For article reprint: Dr. H. McQuay, Oxford Pain Relief Unit, Churchhill Hospital, Oxford OX3 7LJ, England, UK. FAX 44-1865-226-060.

*Numbers calculated from data in article.


Commentary

The management of pain is a major clinical challenge in the 1990s. The most recent reminder of this challenge is a study published in JAMA that shows inadequate pain control in many seriously ill patients hospitalized in several major medical centers (1). A rarely discussed barrier to the effective management of pain is the difficulty of treating neuropathic pain.

McQuay and colleagues have done an extensive review of the medical literature in an effort to show the efficacy of anticonvulsant drugs in the treatment of neuropathic pain.
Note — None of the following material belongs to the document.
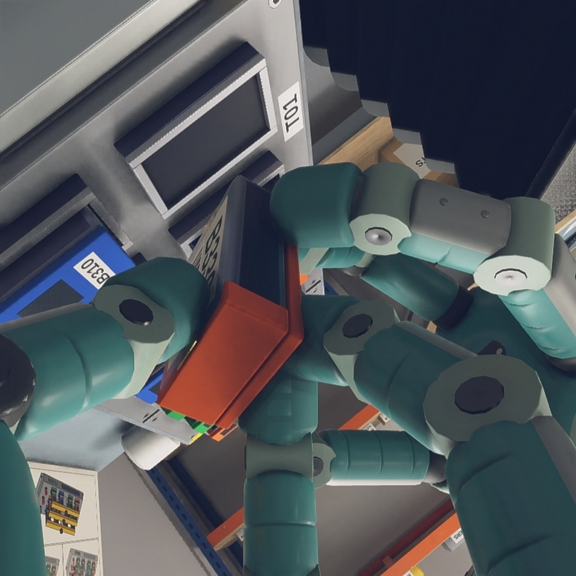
Their search produced only 20 randomized studies that were eligible for analysis, including 17 that dealt with chronic nonmalignant pain.
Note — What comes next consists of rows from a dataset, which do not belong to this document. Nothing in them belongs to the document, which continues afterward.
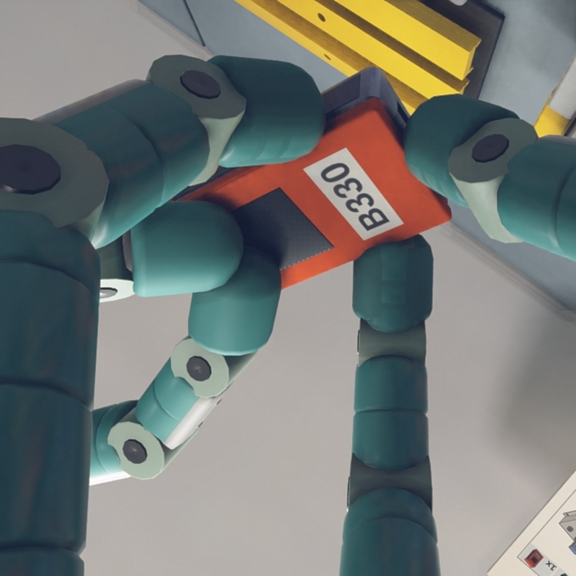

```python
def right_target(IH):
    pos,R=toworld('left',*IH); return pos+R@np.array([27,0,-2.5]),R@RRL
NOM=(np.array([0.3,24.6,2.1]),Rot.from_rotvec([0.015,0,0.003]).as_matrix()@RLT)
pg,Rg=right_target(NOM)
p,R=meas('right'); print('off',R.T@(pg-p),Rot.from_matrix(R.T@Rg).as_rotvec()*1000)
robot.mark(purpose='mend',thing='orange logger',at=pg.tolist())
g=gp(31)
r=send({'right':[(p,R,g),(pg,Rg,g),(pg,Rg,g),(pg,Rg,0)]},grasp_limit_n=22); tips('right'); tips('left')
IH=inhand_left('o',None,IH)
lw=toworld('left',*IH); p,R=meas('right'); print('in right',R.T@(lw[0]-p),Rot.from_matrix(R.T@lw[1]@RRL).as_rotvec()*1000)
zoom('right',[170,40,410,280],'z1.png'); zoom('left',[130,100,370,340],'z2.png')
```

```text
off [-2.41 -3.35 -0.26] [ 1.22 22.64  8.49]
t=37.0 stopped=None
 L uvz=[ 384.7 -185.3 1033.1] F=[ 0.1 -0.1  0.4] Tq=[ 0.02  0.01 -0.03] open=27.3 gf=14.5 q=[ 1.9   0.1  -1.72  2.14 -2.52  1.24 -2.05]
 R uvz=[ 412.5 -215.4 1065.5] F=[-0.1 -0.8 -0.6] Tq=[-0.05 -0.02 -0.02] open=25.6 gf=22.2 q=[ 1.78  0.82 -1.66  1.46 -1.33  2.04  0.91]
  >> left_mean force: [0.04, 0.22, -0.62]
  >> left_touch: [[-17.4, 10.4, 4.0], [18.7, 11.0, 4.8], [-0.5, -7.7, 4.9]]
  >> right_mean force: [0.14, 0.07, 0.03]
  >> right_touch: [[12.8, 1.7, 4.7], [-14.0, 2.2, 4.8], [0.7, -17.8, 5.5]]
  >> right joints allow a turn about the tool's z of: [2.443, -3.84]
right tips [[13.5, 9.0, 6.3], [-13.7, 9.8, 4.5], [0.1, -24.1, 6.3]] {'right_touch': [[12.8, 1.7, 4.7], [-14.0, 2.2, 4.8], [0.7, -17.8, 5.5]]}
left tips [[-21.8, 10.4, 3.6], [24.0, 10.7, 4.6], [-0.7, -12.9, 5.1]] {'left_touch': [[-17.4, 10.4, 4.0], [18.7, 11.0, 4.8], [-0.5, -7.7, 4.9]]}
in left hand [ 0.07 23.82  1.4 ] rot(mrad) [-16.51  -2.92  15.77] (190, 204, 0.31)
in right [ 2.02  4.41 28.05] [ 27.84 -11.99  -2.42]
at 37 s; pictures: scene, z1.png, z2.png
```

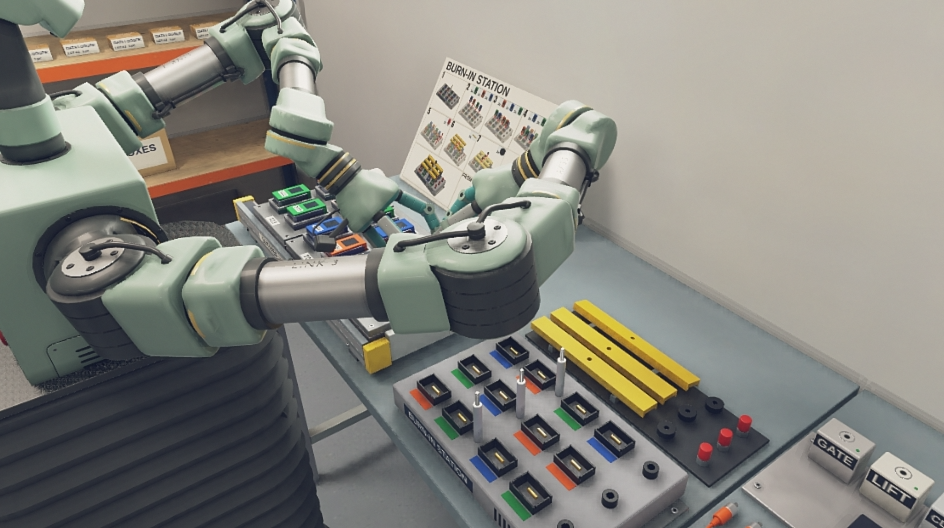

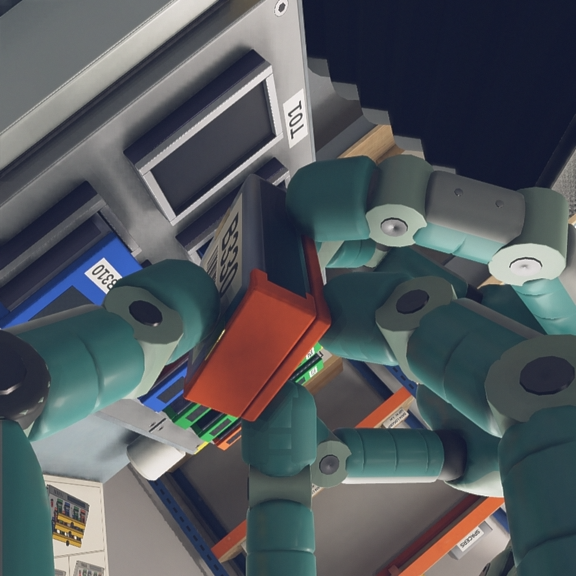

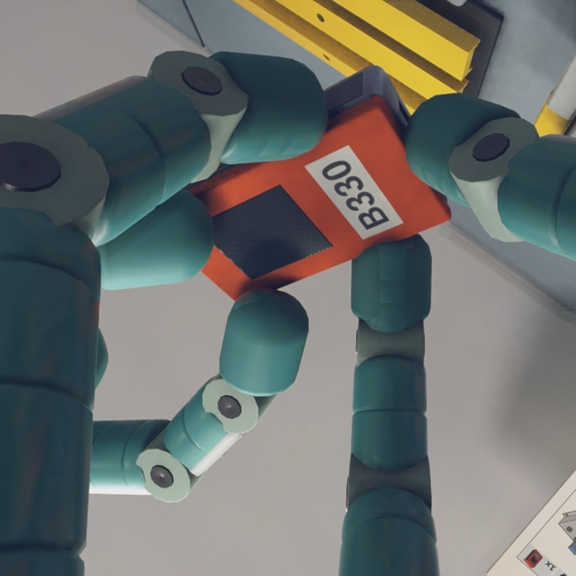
Although the results of this meta-analysis did show that anticonvulsant drugs are effective in the treatment of neuropathic pain, this finding is tempered by the high rate of nonresponse, 43%, in patients treated with carbemazepine.
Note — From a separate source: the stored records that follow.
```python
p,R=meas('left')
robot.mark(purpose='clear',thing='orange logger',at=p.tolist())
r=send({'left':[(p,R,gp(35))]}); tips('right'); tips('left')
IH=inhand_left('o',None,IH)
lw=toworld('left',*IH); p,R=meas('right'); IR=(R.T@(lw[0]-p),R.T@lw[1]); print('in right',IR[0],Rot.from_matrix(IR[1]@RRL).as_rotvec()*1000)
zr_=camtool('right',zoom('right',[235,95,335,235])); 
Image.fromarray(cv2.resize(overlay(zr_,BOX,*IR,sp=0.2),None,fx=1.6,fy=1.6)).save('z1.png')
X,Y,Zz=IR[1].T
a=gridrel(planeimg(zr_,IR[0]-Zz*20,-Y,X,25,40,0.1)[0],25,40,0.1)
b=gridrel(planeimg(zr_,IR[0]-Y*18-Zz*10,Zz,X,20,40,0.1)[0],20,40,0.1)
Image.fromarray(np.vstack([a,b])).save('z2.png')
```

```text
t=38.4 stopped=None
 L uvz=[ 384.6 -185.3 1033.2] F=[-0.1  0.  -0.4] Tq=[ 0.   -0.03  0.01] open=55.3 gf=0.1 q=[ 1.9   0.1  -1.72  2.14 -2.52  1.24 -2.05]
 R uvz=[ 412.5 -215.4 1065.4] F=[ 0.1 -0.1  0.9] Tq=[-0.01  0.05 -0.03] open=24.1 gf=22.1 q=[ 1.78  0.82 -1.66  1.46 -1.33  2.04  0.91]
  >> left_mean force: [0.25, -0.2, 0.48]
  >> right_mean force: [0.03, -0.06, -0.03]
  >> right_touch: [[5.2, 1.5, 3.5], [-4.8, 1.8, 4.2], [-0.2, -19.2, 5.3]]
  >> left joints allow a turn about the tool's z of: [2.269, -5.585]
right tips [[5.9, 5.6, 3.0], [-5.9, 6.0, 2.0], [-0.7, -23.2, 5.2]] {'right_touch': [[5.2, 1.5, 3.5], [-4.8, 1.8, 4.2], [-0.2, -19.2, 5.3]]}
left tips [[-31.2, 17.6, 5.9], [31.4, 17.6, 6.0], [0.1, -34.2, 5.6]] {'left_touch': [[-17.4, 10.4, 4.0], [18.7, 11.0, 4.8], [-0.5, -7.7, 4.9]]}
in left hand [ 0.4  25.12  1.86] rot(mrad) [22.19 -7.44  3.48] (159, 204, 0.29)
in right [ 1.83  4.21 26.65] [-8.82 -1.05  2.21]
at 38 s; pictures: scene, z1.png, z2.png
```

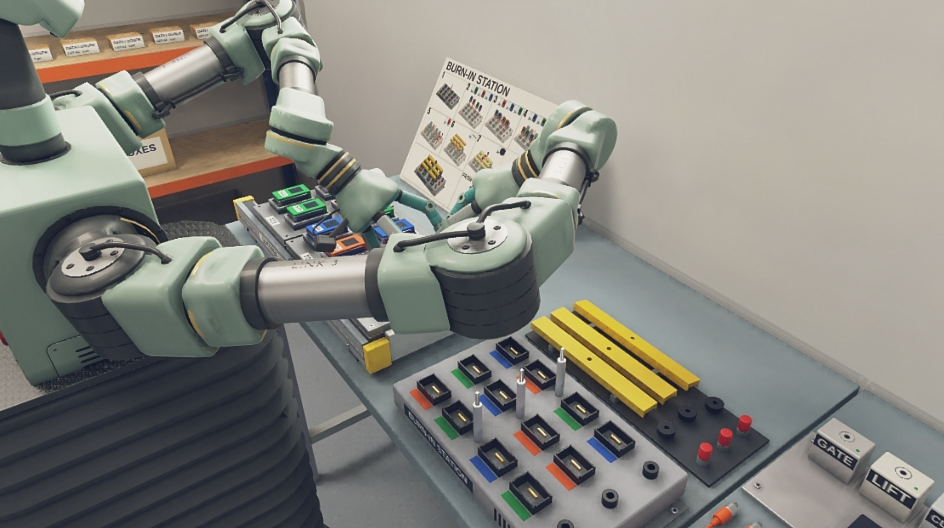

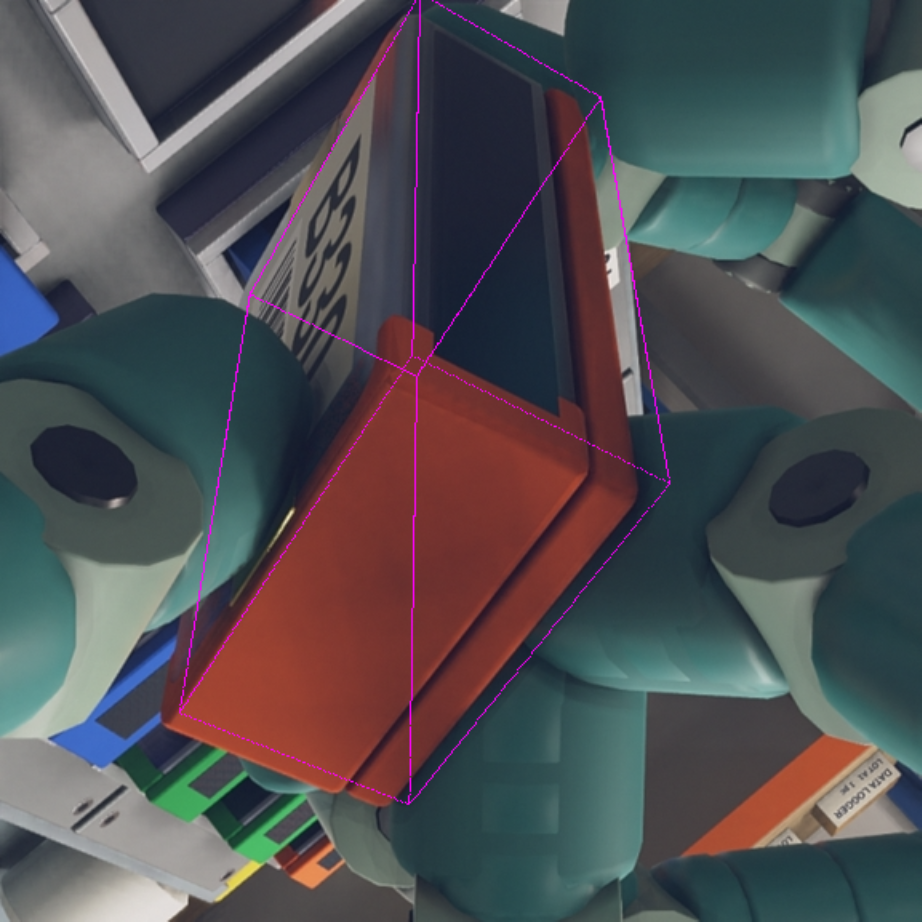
Challenges to the analyses were raised by the authors on the lack of standardized data reporting across articles. Investigators in this field must improve the quality of their reporting, for example, by defining a clinically important level of pain relief (i.e., 50%) that would constitute a clear response to the medication under study.

The intent of this meta-analysis was to better define the role of anticonvulsant drugs in the treatment of neuropathic pain, and McQuay and colleagues have accomplished this. More important, they have succeeded in showing that much still needs to be done before clinicians can confidently provide effective management to patients with neuropathic pain.

Barry M. Kinzbrunner, MD
Vitas Health Care CorporationMiami, Florida, USA


Reference

1. SUPPORT Principal Investigators. A controlled trial to improve care for seriously ill hospitalized patients. JAMA. 1995;274: 1591-8.


Updated Commentary

Recently, a new anticonvulsant, gabapentin, has been reported to effectively treat neuropathic pain in a variety of clinical settings. Doses as low as 300 mg/day have been effective for some patients, with the common therapeutic range of the medication being 600 to 1800 mg/day (1). The medication should be started at low doses and increased over several days to reduce the risk for side effects, which include sedation and dysequilibrium. The advantage of gabapentin over carbamazepine and other more commonly used anticonvulsants in this setting is its lower toxicity profile. Gabapentin has been found to be particularly useful in the treatment of AIDS-related neuropathic pain because of its lack of interaction with antiretroviral medications and, unlike carbemazepine, its lack of bone marrow toxicity.

1. Weinreb NJ, Kinzbrunner BM, Clark M. Pain management. Chapter 6 in Kinzbrunner BM, Weinreb MJ, Policzer JS. Twenty Common Problems in End of Life Care. New York, McGraw Hill, 2001;91.